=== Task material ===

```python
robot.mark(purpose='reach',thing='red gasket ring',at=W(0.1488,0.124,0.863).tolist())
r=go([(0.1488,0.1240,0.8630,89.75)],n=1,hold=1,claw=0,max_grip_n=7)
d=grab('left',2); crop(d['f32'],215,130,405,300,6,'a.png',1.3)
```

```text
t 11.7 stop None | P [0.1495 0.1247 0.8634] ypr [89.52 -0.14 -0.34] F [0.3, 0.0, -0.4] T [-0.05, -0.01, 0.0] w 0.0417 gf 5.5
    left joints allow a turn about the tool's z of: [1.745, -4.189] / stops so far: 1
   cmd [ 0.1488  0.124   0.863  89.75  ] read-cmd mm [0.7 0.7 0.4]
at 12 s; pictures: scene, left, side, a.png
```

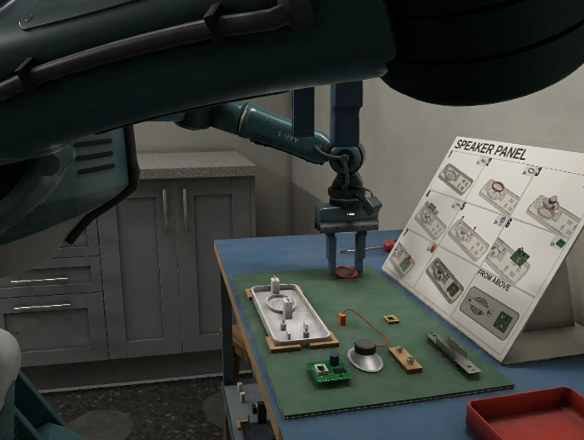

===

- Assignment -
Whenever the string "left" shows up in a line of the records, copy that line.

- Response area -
d=grab('left',2); crop(d['f32'],215,130,405,300,6,'a.png',1.3)
    left joints allow a turn about the tool's z of: [1.745, -4.189] / stops so far: 1
at 12 s; pictures: scene, left, side, a.png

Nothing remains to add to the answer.